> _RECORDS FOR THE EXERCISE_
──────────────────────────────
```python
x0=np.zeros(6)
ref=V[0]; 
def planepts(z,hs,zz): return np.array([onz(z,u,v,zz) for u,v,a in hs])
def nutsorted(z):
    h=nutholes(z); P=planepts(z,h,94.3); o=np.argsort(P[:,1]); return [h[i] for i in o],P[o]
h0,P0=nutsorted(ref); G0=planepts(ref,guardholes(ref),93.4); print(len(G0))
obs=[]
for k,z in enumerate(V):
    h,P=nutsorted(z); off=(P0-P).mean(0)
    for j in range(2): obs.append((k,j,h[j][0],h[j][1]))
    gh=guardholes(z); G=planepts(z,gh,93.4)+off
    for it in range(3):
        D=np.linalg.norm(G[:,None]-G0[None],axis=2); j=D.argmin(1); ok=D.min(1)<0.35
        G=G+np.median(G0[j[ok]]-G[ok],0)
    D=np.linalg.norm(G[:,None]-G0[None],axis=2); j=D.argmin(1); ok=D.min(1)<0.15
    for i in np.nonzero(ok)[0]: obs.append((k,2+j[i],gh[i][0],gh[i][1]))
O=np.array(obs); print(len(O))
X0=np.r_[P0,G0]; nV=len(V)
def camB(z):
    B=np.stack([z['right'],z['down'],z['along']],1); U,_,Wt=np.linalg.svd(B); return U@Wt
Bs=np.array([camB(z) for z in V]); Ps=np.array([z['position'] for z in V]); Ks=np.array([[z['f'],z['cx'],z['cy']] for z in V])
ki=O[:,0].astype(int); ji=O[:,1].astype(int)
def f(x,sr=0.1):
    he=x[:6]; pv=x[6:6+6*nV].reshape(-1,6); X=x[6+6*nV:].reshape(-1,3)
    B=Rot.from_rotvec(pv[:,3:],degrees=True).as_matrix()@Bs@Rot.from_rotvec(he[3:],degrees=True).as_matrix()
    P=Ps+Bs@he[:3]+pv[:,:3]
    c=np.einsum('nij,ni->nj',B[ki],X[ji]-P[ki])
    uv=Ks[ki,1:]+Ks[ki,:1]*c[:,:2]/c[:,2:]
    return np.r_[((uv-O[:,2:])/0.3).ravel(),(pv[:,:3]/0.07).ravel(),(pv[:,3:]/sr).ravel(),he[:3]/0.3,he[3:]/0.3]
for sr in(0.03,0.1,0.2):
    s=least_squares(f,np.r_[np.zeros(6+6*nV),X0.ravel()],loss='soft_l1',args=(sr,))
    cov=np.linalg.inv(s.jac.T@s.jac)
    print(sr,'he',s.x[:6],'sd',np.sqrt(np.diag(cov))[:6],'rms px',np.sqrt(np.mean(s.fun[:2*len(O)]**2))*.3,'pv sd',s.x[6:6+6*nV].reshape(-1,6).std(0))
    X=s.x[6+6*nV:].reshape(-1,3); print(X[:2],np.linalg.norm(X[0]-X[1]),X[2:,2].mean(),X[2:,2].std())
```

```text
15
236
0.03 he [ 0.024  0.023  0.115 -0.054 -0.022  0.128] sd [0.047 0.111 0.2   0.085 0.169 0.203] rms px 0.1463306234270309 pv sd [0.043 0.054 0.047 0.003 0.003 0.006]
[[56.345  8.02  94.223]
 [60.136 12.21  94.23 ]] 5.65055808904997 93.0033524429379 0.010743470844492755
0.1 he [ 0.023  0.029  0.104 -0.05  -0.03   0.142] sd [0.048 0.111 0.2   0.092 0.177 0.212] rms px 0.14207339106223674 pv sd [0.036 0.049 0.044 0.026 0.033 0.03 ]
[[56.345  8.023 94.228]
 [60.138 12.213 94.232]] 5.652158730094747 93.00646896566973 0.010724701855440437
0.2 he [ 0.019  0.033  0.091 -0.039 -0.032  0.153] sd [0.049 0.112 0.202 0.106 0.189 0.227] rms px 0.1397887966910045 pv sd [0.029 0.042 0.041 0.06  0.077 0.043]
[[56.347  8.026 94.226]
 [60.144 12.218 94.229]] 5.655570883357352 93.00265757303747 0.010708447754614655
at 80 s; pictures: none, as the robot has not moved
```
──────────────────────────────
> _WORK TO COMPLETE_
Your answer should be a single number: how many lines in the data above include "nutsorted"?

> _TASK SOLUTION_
3